Pero las partículas más finas de polvo fueron escupidas a alturas superiores a los quince kilómetros, algunas de ellas llegando incluso a la estratosfera, lugar desde el cual partieron en un lento pero inexorable viaje a las regiones más remotas del planeta. A merced de los vientos del Este, que son más comunes a grandes altitudes, los restos de la destrucción del Tambora dieron varias vueltas a la Tierra. La expansión de estos restos volcánicos cubrió la atmósfera hasta tal punto que se ha encontrado un estrato de polvo del Tambora en las nieves de Groenlandia y también en la meseta helada de la Antártida.
Un hecho increíble
En solo unos meses, lugares como Inglaterra o España fueron visitados por los restos del Tambora, y los cielos se oscurecieron a causa de ellos. El hecho resultó de todo punto Inverosímil para la gente, que ignoraba dónde estaba el Tambora, o que una erupción fuese capaz de oscurecer todo el cielo del mundo. En España, por ejemplo, el descenso de temperaturas debido al manto de partículas, que no permitía el paso del sol, tuvo un efecto considerablemente negativo en la agricultura. Muchas cosechas no llegaron a madurar esa temporada, o si lo hicieron fue de forma muy escasa y tardía.

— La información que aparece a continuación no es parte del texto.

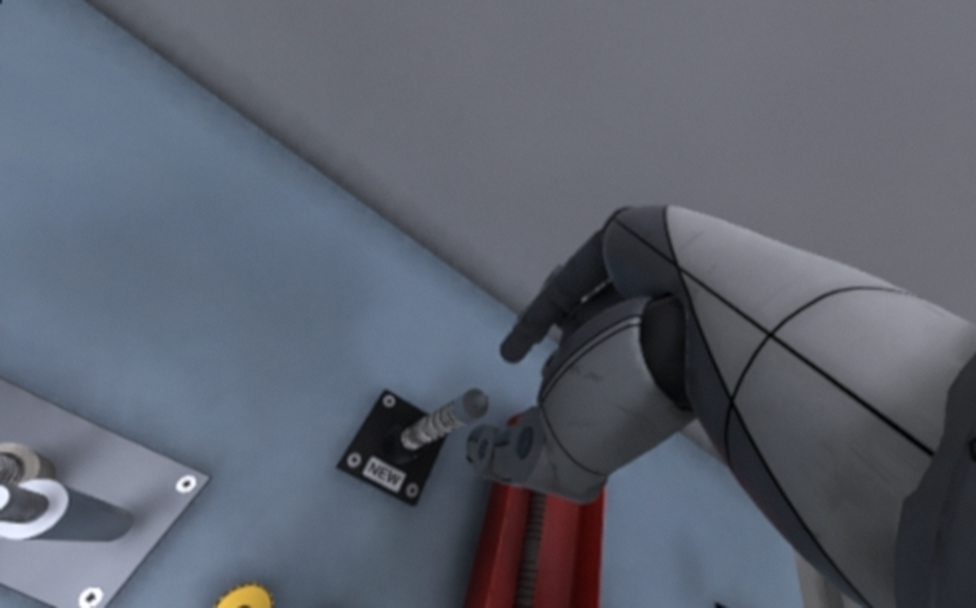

Naturalmente, dejando de lado los meses de oscuridad producidos por el volcán, la falta de luz también comportaba falta de calor, especialmente si contamos que en aquella época el planeta era un lugar más frío que en la actualidad. Las chimeneas no son muy eficientes proporcionando calor a estancias grandes: hasta Thomas Jefferson contó en una ocasión que tuvo que dejar de escribir en su casa porque se le había congelado la tinta en el tintero. En los gélidos inviernos de gran parte de América del Norte, en un año no tan lejano como 1866, un cronista llamado George Templeton anotó en su diario que con dos hornos y todas las chimeneas funcionando, la temperatura de su casa en Boston apenas superaba los tres grados.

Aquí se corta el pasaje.